Von Kathrin Hagemann
Die Richtung hat wieder einmal gewechselt im Tauziehen über die Definitionsmacht des Türkentums. Hatte die Regierungspartei AKP in den letzten Wochen unter dem Motto der „Öffnung“ die Versöhnung mit Armenien vorangetrieben, als tabuisiertes Kapitel der Republikgeschichte die Niederschlagung des kurdisch-alevitischen Aufstandes von Dersim 1938 thematisiert, eine exemplarische „freiwillige“ Entwaffnung einiger PKK-KämpferInnen organisiert und erste Gesetze zur freieren Verwendung der kurdischen Sprachen angekündigt, scheint besonders letztere Initiative nun überholt zu sein. Am vergangenen Freitag wurde die pro-kurdische Partei DTP durch das Verfassungsgericht verboten und 37 ihrer Mitglieder zu einem fünfjährigen Politikverbot verurteilt.
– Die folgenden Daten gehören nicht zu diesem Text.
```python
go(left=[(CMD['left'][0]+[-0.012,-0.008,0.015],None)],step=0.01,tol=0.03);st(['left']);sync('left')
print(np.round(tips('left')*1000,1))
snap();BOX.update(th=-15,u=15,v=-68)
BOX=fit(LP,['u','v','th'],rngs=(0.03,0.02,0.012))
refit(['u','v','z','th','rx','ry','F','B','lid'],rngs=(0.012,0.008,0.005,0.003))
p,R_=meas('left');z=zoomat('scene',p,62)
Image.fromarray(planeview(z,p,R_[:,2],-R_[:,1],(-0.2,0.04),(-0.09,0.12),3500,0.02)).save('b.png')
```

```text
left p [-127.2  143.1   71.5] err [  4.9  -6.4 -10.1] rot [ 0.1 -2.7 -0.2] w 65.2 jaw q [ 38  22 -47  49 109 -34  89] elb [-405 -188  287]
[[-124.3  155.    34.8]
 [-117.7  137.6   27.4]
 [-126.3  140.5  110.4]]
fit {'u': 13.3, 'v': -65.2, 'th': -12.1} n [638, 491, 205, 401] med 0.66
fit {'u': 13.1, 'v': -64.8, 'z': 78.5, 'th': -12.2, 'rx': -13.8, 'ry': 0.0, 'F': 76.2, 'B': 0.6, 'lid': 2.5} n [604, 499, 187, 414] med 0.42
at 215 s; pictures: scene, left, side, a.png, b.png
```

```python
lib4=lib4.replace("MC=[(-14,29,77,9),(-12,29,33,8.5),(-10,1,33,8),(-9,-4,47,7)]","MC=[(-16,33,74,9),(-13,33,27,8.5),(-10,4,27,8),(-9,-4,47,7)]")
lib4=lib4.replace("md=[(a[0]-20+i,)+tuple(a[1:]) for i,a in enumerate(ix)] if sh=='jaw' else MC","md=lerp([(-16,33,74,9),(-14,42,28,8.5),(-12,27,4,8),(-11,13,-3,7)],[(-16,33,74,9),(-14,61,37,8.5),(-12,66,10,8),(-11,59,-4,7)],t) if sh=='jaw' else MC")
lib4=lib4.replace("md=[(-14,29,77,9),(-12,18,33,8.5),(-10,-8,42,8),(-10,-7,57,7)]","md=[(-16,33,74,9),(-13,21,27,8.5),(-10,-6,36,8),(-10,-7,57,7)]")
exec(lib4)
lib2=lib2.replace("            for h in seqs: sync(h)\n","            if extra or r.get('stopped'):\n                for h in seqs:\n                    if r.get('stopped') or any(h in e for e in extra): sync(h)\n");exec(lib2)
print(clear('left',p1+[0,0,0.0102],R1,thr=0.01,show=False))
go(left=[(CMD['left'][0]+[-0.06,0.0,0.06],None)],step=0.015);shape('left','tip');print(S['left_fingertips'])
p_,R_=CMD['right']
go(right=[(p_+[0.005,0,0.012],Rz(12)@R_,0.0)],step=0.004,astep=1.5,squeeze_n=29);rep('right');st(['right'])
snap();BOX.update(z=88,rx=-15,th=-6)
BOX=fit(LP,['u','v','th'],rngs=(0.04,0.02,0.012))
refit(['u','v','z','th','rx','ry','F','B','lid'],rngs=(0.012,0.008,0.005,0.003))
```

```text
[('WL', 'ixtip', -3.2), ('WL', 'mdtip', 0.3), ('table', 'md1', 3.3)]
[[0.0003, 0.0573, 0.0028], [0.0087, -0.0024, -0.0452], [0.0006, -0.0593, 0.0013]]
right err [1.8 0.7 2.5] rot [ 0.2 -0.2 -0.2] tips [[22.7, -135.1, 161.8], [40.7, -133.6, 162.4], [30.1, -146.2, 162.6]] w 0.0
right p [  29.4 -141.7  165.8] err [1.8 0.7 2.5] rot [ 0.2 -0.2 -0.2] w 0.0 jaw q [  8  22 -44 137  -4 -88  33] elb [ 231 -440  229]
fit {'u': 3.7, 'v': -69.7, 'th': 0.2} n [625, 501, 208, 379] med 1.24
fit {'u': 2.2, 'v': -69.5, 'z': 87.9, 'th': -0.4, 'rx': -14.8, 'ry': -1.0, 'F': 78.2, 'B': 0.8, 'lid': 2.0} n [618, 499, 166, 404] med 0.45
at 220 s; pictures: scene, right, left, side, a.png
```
Während es bereits als typisch für die AKP bezeichnet werden kann, sich durch regelrechte Charmeoffensiven in Problemfeldern (nicht zuletzt derer, die vom Westen als solche definiert werden) zu profilieren, scheint die Rolle der kemalistischen CHP und der rechtsnationalistischen MHP vor allem darin zu bestehen, vor der antilaizistischen hidden agenda der AKP zu warnen, und ebenso verfassungskonform wie innovationsfrei ihren Einfluss in den Staatsinstitutionen zu verteidigen. Durch das Verbot der DTP, die mit 21 Abgeordneten im Parlament vertreten war, kommt es nun wieder einmal zu einer Déjà Vu-Situation: wie ihren Vorgängerparteien werden ihr Verbindungen zur PKK vorgeworfen, von der sie sich nie explizit distanzierte. Und wie bei früheren Parteiverboten steht mit der „Partei des Friedens und der Demokratie“ schon eine „Backup“-Partei bereit, die Ex-DTP-Mitglieder übernehmen könnte. Während eine Klage vor dem Europäischen Gerichtshof für Menschenrechte sich einige Tage nach dem Urteil bereits in Vorbereitung befand, wurde eine Erklärung veröffentlicht, nach der die 19 Abgeordneten aus dem Parlament ausscheiden wollen: „Sind wir Don Quichote? Wie sollen wir gemeinsam mit denen Politik machen, die die Auflösung unserer Partei bejubeln?“, wird die Fraktionsvorsitzende Gülten Kışanak zitiert.